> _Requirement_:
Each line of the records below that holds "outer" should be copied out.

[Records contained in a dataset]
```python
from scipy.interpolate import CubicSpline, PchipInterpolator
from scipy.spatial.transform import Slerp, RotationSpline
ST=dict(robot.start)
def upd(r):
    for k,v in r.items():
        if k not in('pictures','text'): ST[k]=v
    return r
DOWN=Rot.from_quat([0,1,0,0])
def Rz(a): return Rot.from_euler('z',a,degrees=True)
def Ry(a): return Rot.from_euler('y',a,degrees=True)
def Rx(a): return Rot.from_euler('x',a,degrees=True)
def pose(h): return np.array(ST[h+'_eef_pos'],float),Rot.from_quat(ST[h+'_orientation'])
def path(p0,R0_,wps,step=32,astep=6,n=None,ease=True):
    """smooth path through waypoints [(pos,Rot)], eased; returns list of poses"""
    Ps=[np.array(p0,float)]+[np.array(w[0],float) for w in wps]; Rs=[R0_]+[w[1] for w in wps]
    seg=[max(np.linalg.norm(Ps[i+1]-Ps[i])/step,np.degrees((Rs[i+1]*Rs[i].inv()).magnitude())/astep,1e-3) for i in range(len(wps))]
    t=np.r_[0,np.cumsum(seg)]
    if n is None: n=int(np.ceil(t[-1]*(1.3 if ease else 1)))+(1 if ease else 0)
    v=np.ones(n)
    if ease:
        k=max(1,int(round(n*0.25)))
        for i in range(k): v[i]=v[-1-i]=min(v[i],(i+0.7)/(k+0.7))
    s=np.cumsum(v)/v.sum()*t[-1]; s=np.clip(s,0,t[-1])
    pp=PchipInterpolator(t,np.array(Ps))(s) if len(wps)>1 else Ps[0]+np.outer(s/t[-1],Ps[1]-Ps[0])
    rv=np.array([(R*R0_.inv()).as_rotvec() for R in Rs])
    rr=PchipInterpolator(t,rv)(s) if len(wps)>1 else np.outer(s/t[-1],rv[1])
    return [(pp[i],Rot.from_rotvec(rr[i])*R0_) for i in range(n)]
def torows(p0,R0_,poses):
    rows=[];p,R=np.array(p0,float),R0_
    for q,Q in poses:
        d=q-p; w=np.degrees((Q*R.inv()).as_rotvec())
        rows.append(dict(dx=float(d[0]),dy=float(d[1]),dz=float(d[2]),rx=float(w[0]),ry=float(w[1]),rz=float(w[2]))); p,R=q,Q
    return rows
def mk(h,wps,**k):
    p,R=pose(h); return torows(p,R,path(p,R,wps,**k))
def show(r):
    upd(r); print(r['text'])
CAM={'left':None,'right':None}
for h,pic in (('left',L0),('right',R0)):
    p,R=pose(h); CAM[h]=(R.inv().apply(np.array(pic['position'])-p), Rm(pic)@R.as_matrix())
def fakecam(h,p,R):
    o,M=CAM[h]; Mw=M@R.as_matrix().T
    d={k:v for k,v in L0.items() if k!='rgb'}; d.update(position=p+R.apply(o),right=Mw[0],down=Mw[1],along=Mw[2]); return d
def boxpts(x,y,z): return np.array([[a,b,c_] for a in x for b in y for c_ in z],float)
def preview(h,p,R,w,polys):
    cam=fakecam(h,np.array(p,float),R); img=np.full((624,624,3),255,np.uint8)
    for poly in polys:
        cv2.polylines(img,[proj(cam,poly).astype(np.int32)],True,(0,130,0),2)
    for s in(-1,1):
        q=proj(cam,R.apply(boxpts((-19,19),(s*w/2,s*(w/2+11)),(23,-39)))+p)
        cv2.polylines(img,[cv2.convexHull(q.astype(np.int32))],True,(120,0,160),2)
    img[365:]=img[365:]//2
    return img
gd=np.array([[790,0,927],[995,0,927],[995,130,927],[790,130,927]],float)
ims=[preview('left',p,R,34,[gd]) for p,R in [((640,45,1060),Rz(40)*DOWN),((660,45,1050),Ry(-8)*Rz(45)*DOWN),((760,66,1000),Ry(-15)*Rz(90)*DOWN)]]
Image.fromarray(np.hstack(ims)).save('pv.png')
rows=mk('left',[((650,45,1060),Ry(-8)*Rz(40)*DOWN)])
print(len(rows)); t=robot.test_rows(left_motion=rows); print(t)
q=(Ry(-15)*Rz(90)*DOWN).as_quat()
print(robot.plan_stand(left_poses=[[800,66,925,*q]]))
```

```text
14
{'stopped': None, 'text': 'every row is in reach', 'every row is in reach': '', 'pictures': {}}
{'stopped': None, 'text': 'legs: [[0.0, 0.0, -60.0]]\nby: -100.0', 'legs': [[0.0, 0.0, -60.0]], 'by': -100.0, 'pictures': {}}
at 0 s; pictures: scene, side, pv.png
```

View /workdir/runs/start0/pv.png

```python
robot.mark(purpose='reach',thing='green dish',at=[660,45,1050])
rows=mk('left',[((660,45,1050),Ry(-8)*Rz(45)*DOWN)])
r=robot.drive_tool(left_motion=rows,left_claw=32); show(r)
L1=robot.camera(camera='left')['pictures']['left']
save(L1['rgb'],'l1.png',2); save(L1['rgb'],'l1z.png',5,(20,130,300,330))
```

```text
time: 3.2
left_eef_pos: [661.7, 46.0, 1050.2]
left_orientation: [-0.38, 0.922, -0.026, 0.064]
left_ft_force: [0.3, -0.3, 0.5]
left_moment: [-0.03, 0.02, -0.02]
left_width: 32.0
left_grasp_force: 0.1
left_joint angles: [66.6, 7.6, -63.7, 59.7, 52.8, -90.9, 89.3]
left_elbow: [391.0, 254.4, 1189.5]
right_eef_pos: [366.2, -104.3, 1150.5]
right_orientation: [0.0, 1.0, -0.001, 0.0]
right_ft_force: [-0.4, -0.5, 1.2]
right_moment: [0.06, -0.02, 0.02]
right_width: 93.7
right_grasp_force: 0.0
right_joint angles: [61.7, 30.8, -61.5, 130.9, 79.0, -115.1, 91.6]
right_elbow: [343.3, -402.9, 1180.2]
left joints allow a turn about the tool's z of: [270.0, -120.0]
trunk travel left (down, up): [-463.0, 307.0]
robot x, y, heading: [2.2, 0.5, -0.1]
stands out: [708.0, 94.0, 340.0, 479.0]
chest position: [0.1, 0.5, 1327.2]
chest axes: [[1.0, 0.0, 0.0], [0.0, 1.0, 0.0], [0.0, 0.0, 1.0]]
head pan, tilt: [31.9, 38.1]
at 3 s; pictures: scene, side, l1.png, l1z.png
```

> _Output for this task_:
    pp=PchipInterpolator(t,np.array(Ps))(s) if len(wps)>1 else Ps[0]+np.outer(s/t[-1],Ps[1]-Ps[0])
    rr=PchipInterpolator(t,rv)(s) if len(wps)>1 else np.outer(s/t[-1],rv[1])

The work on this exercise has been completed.